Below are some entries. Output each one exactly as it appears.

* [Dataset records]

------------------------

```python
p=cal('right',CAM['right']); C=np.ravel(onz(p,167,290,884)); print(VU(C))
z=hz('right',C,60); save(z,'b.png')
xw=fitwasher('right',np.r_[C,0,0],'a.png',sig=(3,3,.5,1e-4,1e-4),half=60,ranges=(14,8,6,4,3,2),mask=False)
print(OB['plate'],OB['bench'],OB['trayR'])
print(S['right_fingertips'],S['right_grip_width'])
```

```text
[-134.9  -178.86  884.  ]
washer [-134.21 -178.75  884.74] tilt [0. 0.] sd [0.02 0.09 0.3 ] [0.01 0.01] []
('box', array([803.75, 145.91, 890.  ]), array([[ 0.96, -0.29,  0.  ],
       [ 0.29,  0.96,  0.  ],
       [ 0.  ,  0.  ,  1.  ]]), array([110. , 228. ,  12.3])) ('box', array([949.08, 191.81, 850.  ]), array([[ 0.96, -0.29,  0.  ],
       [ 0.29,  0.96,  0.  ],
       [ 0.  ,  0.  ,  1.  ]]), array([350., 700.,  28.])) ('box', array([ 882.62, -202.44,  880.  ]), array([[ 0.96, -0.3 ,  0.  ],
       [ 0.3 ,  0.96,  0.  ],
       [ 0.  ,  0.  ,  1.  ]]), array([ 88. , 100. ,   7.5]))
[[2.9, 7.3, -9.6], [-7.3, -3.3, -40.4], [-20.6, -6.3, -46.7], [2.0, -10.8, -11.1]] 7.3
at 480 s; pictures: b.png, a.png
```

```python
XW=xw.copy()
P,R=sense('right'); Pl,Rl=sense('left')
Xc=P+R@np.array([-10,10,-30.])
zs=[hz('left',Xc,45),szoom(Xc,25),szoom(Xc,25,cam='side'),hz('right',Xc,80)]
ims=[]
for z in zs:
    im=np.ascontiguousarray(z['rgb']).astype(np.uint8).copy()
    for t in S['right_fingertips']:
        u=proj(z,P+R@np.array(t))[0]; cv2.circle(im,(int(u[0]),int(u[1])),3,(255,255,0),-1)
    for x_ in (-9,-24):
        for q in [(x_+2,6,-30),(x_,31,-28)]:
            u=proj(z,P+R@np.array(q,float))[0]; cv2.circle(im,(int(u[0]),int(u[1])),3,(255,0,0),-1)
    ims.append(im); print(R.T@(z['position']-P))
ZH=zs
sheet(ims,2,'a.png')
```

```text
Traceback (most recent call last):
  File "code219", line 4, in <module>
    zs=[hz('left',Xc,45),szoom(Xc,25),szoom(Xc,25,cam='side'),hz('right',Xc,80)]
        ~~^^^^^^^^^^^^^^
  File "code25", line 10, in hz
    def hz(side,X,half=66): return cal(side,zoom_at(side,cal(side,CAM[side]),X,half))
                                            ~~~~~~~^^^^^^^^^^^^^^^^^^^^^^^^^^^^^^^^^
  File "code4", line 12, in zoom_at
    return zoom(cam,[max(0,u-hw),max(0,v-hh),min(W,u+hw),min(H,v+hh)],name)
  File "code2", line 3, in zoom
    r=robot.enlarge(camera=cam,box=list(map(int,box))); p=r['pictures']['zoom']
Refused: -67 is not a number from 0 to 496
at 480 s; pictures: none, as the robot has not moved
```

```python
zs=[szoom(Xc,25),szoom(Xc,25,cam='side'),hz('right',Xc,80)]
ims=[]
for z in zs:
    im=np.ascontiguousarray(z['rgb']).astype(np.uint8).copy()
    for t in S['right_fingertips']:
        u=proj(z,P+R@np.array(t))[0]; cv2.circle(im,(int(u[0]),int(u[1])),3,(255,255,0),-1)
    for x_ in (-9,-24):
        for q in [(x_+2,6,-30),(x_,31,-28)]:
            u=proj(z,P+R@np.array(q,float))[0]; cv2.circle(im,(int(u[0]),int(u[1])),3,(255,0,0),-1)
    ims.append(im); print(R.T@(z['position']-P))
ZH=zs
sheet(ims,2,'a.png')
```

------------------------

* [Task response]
```python
p=cal('right',CAM['right']); C=np.ravel(onz(p,167,290,884)); print(VU(C))
z=hz('right',C,60); save(z,'b.png')
xw=fitwasher('right',np.r_[C,0,0],'a.png',sig=(3,3,.5,1e-4,1e-4),half=60,ranges=(14,8,6,4,3,2),mask=False)
print(OB['plate'],OB['bench'],OB['trayR'])
print(S['right_fingertips'],S['right_grip_width'])
```

```text
[-134.9  -178.86  884.  ]
washer [-134.21 -178.75  884.74] tilt [0. 0.] sd [0.02 0.09 0.3 ] [0.01 0.01] []
('box', array([803.75, 145.91, 890.  ]), array([[ 0.96, -0.29,  0.  ],
       [ 0.29,  0.96,  0.  ],
       [ 0.  ,  0.  ,  1.  ]]), array([110. , 228. ,  12.3])) ('box', array([949.08, 191.81, 850.  ]), array([[ 0.96, -0.29,  0.  ],
       [ 0.29,  0.96,  0.  ],
       [ 0.  ,  0.  ,  1.  ]]), array([350., 700.,  28.])) ('box', array([ 882.62, -202.44,  880.  ]), array([[ 0.96, -0.3 ,  0.  ],
       [ 0.3 ,  0.96,  0.  ],
       [ 0.  ,  0.  ,  1.  ]]), array([ 88. , 100. ,   7.5]))
[[2.9, 7.3, -9.6], [-7.3, -3.3, -40.4], [-20.6, -6.3, -46.7], [2.0, -10.8, -11.1]] 7.3
at 480 s; pictures: b.png, a.png
```

```python
XW=xw.copy()
P,R=sense('right'); Pl,Rl=sense('left')
Xc=P+R@np.array([-10,10,-30.])
zs=[hz('left',Xc,45),szoom(Xc,25),szoom(Xc,25,cam='side'),hz('right',Xc,80)]
ims=[]
for z in zs:
    im=np.ascontiguousarray(z['rgb']).astype(np.uint8).copy()
    for t in S['right_fingertips']:
        u=proj(z,P+R@np.array(t))[0]; cv2.circle(im,(int(u[0]),int(u[1])),3,(255,255,0),-1)
    for x_ in (-9,-24):
        for q in [(x_+2,6,-30),(x_,31,-28)]:
            u=proj(z,P+R@np.array(q,float))[0]; cv2.circle(im,(int(u[0]),int(u[1])),3,(255,0,0),-1)
    ims.append(im); print(R.T@(z['position']-P))
ZH=zs
sheet(ims,2,'a.png')
```

```text
Traceback (most recent call last):
  File "code219", line 4, in <module>
    zs=[hz('left',Xc,45),szoom(Xc,25),szoom(Xc,25,cam='side'),hz('right',Xc,80)]
        ~~^^^^^^^^^^^^^^
  File "code25", line 10, in hz
    def hz(side,X,half=66): return cal(side,zoom_at(side,cal(side,CAM[side]),X,half))
                                            ~~~~~~~^^^^^^^^^^^^^^^^^^^^^^^^^^^^^^^^^
  File "code4", line 12, in zoom_at
    return zoom(cam,[max(0,u-hw),max(0,v-hh),min(W,u+hw),min(H,v+hh)],name)
  File "code2", line 3, in zoom
    r=robot.enlarge(camera=cam,box=list(map(int,box))); p=r['pictures']['zoom']
Refused: -67 is not a number from 0 to 496
at 480 s; pictures: none, as the robot has not moved
```

```python
zs=[szoom(Xc,25),szoom(Xc,25,cam='side'),hz('right',Xc,80)]
ims=[]
for z in zs:
    im=np.ascontiguousarray(z['rgb']).astype(np.uint8).copy()
    for t in S['right_fingertips']:
        u=proj(z,P+R@np.array(t))[0]; cv2.circle(im,(int(u[0]),int(u[1])),3,(255,255,0),-1)
    for x_ in (-9,-24):
        for q in [(x_+2,6,-30),(x_,31,-28)]:
            u=proj(z,P+R@np.array(q,float))[0]; cv2.circle(im,(int(u[0]),int(u[1])),3,(255,0,0),-1)
    ims.append(im); print(R.T@(z['position']-P))
ZH=zs
sheet(ims,2,'a.png')
```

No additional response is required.